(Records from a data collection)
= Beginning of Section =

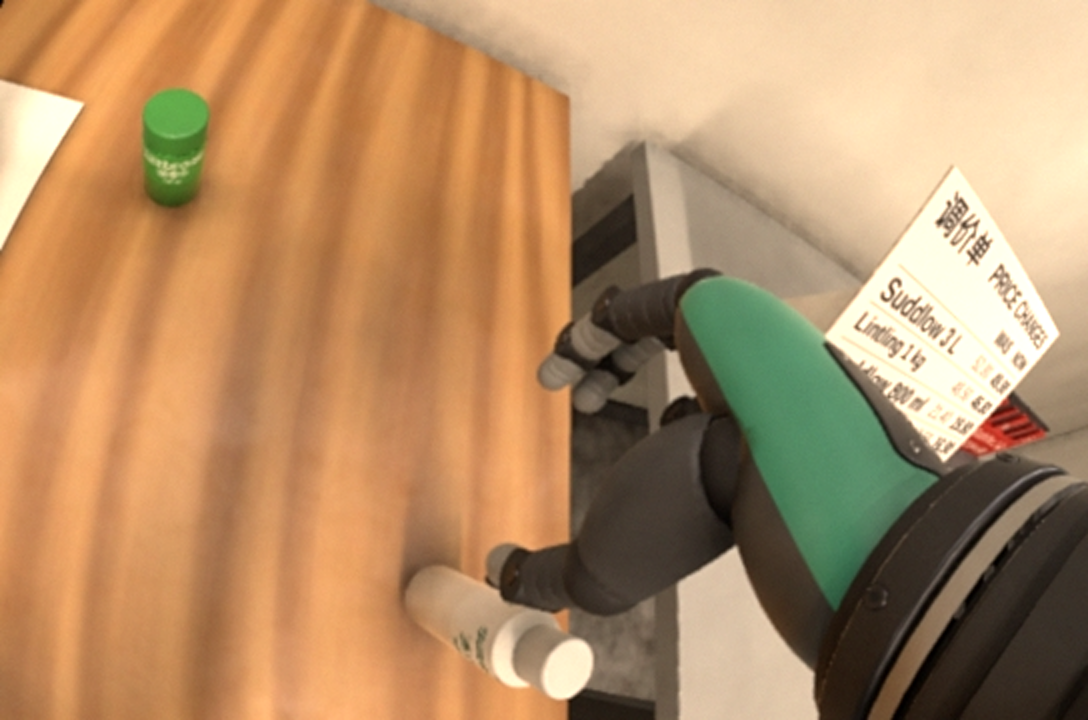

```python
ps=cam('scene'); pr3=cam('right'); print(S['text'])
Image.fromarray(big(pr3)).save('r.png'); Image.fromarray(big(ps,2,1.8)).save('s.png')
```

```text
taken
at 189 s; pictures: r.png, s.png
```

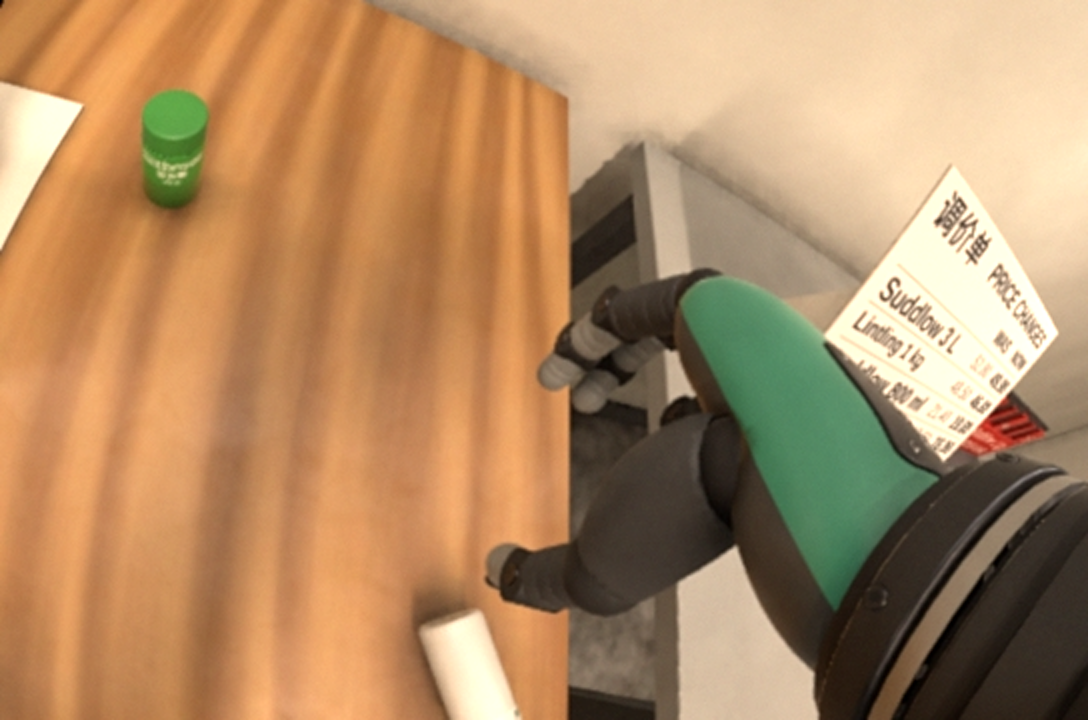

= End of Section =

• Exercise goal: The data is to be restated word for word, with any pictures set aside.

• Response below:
```python
ps=cam('scene'); pr3=cam('right'); print(S['text'])
Image.fromarray(big(pr3)).save('r.png'); Image.fromarray(big(ps,2,1.8)).save('s.png')
```

```text
taken
at 189 s; pictures: r.png, s.png
```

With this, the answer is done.